Marco Silva é de outra geração: tem 36 anos, menos 15 que Mourinho. Mas o seu arranque de carreira como técnico principal também está a ser notável.

Basta acompanhar os jogos do Estoril para perceber que o sucesso de Marco Silva tem muito pouco a ver com sorte e quase tudo a ver com mérito e competência.

O Estoril de Marco Silva impressiona pela maturidade. Pela forma como sabe interpretar os diferentes momentos do jogo. Pela qualidade dos processos, pela facilidade com que sai para o contra-ataque, pela segurança com que defende, mesmo nos jogos de grau de dificuldade mais elevada.

Duas presenças seguidas na Liga, numa equipa com as dificuldades do Estoril, é um balanço simplesmente fantástico. Ainda mais notável quando nos apercebemos que Marco Silva perdeu quase todos os melhores jogadores da época passada (Licá, Steven Vitória, Jefferson e Carlos Eduardo), e ainda Luís Leal, a meio desta temporada. Ah, e com lesões arreliadoras pelo meio.
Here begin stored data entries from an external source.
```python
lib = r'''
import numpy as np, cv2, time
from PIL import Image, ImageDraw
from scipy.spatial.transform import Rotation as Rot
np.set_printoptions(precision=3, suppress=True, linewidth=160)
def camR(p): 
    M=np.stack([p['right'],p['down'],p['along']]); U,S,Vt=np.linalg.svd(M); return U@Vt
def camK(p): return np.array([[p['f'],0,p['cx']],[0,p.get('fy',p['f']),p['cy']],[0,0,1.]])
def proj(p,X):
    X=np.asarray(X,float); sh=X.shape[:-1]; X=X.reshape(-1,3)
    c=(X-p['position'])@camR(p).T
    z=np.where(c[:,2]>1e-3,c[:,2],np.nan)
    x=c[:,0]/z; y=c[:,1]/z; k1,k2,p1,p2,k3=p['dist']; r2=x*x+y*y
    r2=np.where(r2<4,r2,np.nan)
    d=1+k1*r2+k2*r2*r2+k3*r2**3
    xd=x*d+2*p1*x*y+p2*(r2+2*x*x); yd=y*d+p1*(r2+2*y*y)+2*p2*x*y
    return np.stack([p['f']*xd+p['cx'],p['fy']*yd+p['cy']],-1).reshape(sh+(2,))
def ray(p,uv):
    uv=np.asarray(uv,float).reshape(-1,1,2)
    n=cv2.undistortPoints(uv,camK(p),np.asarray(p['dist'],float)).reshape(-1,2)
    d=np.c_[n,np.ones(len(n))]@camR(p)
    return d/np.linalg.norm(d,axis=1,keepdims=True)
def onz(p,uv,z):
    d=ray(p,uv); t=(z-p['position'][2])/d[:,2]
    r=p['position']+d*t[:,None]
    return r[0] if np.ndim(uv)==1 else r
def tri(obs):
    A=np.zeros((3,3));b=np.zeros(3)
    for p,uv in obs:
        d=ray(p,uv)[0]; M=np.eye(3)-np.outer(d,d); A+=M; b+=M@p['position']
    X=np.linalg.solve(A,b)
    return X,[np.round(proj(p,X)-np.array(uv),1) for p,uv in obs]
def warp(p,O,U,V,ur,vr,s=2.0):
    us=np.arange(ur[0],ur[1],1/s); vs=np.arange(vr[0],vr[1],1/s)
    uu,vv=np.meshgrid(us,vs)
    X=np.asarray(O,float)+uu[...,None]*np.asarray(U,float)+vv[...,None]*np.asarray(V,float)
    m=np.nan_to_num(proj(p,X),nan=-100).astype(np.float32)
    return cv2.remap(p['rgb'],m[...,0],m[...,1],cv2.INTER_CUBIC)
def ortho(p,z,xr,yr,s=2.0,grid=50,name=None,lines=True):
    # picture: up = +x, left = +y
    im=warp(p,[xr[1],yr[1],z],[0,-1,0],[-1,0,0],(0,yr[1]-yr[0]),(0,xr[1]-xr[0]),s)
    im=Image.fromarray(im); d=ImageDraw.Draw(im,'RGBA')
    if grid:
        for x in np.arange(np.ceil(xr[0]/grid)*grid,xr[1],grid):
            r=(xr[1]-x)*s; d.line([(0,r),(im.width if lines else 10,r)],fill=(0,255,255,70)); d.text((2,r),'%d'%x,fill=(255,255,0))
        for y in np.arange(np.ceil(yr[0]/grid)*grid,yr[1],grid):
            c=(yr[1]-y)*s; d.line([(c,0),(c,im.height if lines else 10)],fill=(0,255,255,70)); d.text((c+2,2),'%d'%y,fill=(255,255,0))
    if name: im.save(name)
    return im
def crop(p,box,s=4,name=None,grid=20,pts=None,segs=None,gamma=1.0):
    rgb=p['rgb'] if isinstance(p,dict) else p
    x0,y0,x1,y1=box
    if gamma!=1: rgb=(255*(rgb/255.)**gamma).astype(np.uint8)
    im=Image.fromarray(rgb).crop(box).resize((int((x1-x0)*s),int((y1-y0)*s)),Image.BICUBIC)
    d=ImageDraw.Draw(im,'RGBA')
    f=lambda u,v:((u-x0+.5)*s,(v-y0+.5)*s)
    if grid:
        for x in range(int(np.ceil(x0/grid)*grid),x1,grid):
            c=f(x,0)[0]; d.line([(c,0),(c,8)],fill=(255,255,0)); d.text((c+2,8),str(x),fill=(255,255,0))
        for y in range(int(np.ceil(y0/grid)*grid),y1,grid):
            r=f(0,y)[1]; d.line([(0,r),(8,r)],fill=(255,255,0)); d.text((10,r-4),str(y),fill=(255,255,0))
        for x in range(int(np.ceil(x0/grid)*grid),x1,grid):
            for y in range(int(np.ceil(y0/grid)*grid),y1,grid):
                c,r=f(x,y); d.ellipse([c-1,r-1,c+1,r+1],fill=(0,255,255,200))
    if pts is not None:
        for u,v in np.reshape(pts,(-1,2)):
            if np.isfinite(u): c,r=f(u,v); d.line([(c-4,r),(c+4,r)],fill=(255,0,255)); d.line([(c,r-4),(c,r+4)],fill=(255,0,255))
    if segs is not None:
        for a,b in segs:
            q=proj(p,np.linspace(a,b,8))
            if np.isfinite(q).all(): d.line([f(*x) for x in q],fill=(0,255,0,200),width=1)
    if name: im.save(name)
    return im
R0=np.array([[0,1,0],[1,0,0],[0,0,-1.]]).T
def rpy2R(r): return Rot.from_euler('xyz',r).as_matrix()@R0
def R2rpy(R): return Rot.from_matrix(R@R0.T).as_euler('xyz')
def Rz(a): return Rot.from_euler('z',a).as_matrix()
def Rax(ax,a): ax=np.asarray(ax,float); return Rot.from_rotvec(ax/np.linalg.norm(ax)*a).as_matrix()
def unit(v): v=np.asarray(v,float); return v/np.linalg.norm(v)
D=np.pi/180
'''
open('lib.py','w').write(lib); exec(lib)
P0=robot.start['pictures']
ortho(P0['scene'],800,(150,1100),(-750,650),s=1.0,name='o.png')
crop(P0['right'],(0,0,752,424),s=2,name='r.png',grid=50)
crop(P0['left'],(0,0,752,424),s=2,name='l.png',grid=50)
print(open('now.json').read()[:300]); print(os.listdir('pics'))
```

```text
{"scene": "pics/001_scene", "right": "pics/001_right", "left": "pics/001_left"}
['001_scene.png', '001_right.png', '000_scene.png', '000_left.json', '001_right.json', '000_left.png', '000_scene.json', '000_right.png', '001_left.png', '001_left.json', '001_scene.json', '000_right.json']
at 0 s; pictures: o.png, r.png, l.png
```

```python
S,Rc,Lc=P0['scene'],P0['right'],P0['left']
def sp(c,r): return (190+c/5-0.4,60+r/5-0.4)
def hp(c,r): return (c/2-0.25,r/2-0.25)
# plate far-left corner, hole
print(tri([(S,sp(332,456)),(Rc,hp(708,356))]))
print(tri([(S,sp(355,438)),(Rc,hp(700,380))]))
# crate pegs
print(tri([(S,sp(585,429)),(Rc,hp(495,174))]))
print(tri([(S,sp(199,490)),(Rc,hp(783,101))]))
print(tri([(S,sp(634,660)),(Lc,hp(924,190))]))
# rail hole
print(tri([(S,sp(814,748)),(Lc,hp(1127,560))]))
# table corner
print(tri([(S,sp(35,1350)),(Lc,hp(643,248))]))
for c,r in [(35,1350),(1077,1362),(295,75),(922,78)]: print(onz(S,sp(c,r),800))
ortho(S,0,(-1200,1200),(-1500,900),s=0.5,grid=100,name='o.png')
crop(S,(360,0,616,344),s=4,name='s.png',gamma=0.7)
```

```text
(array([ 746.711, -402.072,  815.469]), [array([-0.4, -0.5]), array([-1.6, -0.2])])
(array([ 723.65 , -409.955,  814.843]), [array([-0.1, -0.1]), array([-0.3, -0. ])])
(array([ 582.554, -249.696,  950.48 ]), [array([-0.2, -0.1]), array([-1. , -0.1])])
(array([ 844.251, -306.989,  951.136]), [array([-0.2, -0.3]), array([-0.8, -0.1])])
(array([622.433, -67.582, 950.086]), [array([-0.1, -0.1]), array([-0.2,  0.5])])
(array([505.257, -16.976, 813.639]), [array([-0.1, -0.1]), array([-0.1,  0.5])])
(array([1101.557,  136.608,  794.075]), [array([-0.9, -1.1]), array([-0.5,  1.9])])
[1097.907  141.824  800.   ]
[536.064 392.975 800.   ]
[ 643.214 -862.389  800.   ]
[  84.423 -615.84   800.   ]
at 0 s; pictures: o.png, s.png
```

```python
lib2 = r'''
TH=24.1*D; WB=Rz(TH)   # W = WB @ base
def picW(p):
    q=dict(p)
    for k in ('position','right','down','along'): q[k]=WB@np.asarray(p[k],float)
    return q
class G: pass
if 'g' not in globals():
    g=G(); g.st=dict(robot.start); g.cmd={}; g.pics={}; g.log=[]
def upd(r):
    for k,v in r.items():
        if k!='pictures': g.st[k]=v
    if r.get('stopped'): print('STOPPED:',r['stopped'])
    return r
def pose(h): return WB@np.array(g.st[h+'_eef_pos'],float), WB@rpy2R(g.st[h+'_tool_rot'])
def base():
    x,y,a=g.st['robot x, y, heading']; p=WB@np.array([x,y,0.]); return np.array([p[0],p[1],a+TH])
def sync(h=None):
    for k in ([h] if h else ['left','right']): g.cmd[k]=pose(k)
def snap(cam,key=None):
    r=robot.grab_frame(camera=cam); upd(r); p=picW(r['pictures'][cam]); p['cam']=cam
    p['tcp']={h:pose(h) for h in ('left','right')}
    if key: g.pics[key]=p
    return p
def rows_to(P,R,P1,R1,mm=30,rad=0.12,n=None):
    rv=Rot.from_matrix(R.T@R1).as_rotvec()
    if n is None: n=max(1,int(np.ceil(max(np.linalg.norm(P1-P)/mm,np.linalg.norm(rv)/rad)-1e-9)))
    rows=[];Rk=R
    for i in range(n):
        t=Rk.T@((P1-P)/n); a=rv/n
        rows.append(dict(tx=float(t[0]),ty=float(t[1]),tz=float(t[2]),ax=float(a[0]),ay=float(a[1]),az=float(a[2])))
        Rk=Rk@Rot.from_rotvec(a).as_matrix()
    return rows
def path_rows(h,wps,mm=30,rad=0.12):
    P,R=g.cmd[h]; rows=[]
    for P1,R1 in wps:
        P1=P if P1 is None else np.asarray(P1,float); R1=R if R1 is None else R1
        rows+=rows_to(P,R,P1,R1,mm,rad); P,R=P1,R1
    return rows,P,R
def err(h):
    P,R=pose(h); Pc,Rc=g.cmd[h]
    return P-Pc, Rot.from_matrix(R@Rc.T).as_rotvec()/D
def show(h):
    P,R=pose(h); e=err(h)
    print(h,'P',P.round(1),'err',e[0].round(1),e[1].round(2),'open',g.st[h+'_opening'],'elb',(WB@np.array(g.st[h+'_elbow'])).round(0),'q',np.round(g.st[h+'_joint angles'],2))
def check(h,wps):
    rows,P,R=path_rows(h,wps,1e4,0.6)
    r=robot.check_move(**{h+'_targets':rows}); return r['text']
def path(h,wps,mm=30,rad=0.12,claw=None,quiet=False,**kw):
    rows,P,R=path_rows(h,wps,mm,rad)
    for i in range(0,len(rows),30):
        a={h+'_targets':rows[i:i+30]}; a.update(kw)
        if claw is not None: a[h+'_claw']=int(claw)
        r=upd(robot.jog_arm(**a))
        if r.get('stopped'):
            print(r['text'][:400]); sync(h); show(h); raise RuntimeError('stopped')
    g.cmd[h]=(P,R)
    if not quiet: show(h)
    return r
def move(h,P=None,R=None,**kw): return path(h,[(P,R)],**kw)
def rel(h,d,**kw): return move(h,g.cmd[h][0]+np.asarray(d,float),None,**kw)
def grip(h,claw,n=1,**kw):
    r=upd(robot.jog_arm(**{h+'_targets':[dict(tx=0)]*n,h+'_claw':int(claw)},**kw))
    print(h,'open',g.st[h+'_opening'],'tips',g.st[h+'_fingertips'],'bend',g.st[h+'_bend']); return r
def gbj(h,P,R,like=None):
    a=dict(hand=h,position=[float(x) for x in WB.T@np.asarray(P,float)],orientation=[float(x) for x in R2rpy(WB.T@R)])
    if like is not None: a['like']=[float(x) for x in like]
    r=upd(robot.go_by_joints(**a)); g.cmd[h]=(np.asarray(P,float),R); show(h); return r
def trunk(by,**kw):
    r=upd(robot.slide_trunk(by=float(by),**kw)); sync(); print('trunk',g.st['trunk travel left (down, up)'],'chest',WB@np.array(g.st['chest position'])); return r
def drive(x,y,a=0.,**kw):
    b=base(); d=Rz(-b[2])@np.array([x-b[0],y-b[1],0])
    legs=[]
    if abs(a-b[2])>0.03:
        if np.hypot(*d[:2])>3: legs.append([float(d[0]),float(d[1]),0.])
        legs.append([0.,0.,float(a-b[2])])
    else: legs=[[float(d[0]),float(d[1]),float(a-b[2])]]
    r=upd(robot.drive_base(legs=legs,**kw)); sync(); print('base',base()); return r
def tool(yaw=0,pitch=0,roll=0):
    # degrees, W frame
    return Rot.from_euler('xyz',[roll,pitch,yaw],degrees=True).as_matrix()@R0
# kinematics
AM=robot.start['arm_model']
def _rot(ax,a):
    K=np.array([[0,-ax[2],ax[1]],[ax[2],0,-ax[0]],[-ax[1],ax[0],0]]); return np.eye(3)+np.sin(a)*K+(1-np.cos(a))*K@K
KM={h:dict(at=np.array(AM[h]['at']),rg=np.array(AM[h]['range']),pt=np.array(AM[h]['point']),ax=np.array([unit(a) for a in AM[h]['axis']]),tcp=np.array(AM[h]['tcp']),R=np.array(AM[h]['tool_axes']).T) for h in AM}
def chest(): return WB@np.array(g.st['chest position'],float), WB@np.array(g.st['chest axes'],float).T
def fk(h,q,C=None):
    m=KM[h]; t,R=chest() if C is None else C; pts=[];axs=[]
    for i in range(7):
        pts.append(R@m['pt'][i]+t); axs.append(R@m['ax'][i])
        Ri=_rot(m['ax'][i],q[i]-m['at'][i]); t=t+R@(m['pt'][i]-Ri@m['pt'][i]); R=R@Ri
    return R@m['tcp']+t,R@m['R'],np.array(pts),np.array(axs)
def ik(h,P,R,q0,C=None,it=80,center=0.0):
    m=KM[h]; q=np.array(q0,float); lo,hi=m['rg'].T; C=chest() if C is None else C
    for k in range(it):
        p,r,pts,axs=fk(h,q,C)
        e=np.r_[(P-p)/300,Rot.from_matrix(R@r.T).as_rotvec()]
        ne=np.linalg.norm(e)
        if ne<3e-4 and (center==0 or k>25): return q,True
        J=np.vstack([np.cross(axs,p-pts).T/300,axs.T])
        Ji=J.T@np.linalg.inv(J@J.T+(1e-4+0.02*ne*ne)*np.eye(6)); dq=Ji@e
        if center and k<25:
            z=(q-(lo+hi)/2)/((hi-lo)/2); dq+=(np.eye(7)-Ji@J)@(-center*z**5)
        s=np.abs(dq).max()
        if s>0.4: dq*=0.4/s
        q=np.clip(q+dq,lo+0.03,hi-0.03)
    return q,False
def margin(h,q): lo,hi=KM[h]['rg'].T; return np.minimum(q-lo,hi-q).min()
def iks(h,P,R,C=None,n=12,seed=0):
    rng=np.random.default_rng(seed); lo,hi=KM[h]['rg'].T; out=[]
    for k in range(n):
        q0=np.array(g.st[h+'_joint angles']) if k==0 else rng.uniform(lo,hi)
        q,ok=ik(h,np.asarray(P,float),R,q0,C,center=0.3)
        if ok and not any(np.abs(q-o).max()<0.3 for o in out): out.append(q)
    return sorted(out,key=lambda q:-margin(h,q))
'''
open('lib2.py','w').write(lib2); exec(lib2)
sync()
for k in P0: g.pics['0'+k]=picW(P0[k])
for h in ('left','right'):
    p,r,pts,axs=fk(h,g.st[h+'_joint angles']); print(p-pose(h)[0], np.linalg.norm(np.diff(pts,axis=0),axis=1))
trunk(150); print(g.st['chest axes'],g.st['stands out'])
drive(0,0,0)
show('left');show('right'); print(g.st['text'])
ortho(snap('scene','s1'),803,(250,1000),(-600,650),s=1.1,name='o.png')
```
A tudo isto, Marco Silva reagiu com um sério, tranquilo e muito competente trabalho de continuidade. O Estoril soube sempre encontrar respostas, deu prioridade ao coletivo sobre os interesses individuais, seguiu o seu caminho regular, quase sempre com bons resultados.

Demasiada qualidade para se conseguir tirar mérito

Sim, há quem não goste do estilo de José Mourinho. Marco Silva terá um registo mais consensual, mas mesmo assim também ouço algumas pessoas a colocar reservas sobre a sua qualidade.

Mas uma análise objetiva pelos resultados das carreiras destes dois ilustres representantes de duas gerações diferentes de técnicos portugueses tornam mesmo muito difícil colocar em causa os seus méritos.

No jogo com o Paços, depois de mais uma vitória, adeptos do Estoril exibiram uma tarja chamando a Marco Silva «o Special One da Amoreira».

O rótulo é mais do que justo e aponta para voos bem mais elevados do técnico do Estoril, para muito breve.

Não será o «novo Mourinho», nada disso. Será Marco Silva e tem quase tudo para dar certo.

Nem de propósito» é uma rubrica de opinião e análise da autoria do jornalista Germano Almeida. Sobre futebol (português e internacional) e às vezes sobre outros temas. Hoje em dia, tudo tem a ver com tudo, não é o que dizem?